Светлый фон

Пуховецкий, как ни старался, не мог до конца объяснить себе происходящее. Атаман, на которого все указывало как на несомненного предводителя связанной с татарами шайки, легко выходил сухим из воды, и второй раз за год отдавал на суд толпы и на смерть еще недавно уважаемых казаков, своих же приближенных. Но Черепаху, открыто бросившего вызов его власти, он зачем-то спас от гибели, и толпа, несмотря на всю на свою ненависть к Дворцевому, к слову, тоже не совсем понятную, и пальцем его не тронула. Впрочем, эти размышления надо было отложить до поры до времени, так как в эту минуту Пуховецким и всеми казаками, а может быть даже и атаманом, владел не разум, а чувства. Двое из свиты Чорного подняли его на плечи, и атаман снова обратился к казакам:

– Паны-молодцы! Прибили мы своих бешеных псов – то дело нужное, да от него честь невелика. Пора нам врагами посерьезнее заняться, засиделись мы, братцы, на Сечи. Пора бы и подняться нам за вольности войсковые и веру православную. Получил я вчера грамоту от Богдана Михайловича: пишет он, что царь московский пошел на Литву, и едва ли не половину Белой Руси уже взял. Теперь и нам все силы туда же надо бросить, чтобы ляхов до конца сломить. Похоже, панове, недолго им, поганцам, осталось: конец приходит Республике. Объявляю завтра поход!

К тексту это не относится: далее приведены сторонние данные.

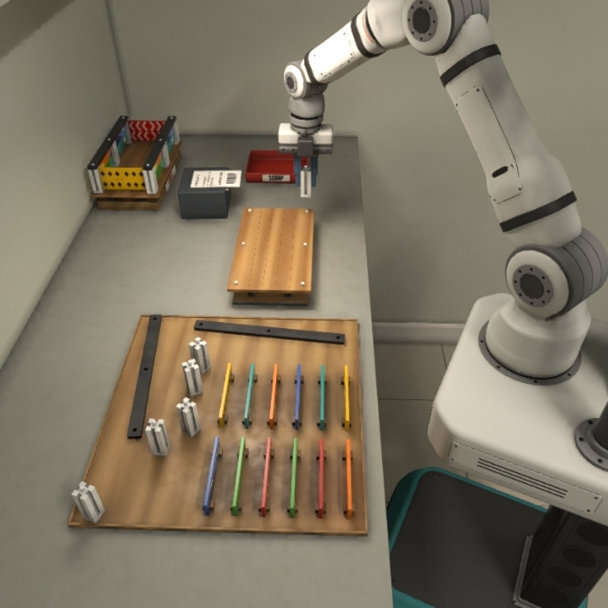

С этими словами атаман бережно, с торжественным выражением лица, поднял над своей головой булаву. Это значило, что с завтрашнего дня разгульная жизнь Сечи прекращается, и вступают в силу законы походного времени, запрещавшие пьянство и гульбу, и превращавшие кошевого из одного из казаков в неограниченного монарха.

Восторг, охвативший казаков, был неописуем. Откуда-то было принесено изящное, хотя и сильно потрепанное и без одной ножки, польское кресло, на которое, как на трон, посадили царевича Ивана, и принялись носить его по площади. Казаки, мимо которых проходила процессия с царской особой, кланялись в пояс, а некоторые падали ниц или старались поцеловать монаршую руку. Ивану такое проявление верноподданнических чувств казалось, пожалуй, чрезмерным, но запорожцев, как разыгравшихся детей, было не остановить. Смущенный Пуховецкий, плохо представлявший себе церемониал общения царя с народом, поначалу благословлял всех двумя пальцами, вроде попа, но потом стал просто благосклонно кивать, то налево, то направо.

Но так же, как и разыгравшиеся дети, подвыпившее лыцарство не отличалось постоянством в своих увлечениях. По традиции, перед выходом в поход атаман велел открыть все шинки, которых на Сечи было не меньше полусотни, и приказал наливать спиртное всякому желающему вволю, за счет войсковой казны. Поэтому казаки, отдав должные почести царевичу, начали быстро расходиться с площади по предместью и располагавшимся там питейным заведениям. Но не все были удовлетворены и этой щедростью атамана: часть запорожцев ринулась на базар, чтобы, воспользовавшись общей неразберихой, пограбить там лавки. Торговцы, вполне готовые к такому обороту событий, начали храбро отбиваться от грабителей, не ограничиваясь холодным оружием, но также отгоняя гультяев слаженным огнем из пищалей, и вскоре вынудили их с позором отступить с затянутой пороховым дымом рыночной площади. Другие казаки, постарше и поразумнее, пользовались случаем, чтобы переговорить с атаманом и другой старшиной, и плотно обступили Чорного сотоварищи. Вскоре вокруг Ивана осталось только несколько человек наиболее убежденных приверженцев московского престола, которые продолжали, словно по привычке, носить Пуховецкого по площади, а тот, стараясь не терять достоинства, продолжал с ними беседовать. Слева к креслу пристроился невысокий и коренастый казак с изрядным брюшком, который поначалу не обратил на себя внимания Пуховецкого, но постепенно подбирался все ближе и ближе к Ивану, пока, наконец, не оказался совсем рядом с ним. Казак до поры до времени молчал и буравил снизу вверх Ивана взглядом, который показался тому очень знакомым. Когда Пуховецкий вгляделся как следует в лицо казака, то выяснилось, что перед ним был, собственной персоной, бывший иванов хозяин – Ильяш. Одет он был по всем запорожским правилам, в шаровары, черкеску, кафтан и высокую шапку, и такой наряд оказался, на удивление, к лицу караготу. Ильяш сбрил бороду, зато обильно смазал чем-то и тщательно расчесал усы, а голову выбрил наполовину, так, чтобы было похоже на чуб. Ему даже хватило наглости закрутить прядь волос за ухо, как полагалось делать только старым и испытанным казакам. Словом, зрелище было незаурядным даже для много повидавшей Сечи, где кто только не находил себе пристанище.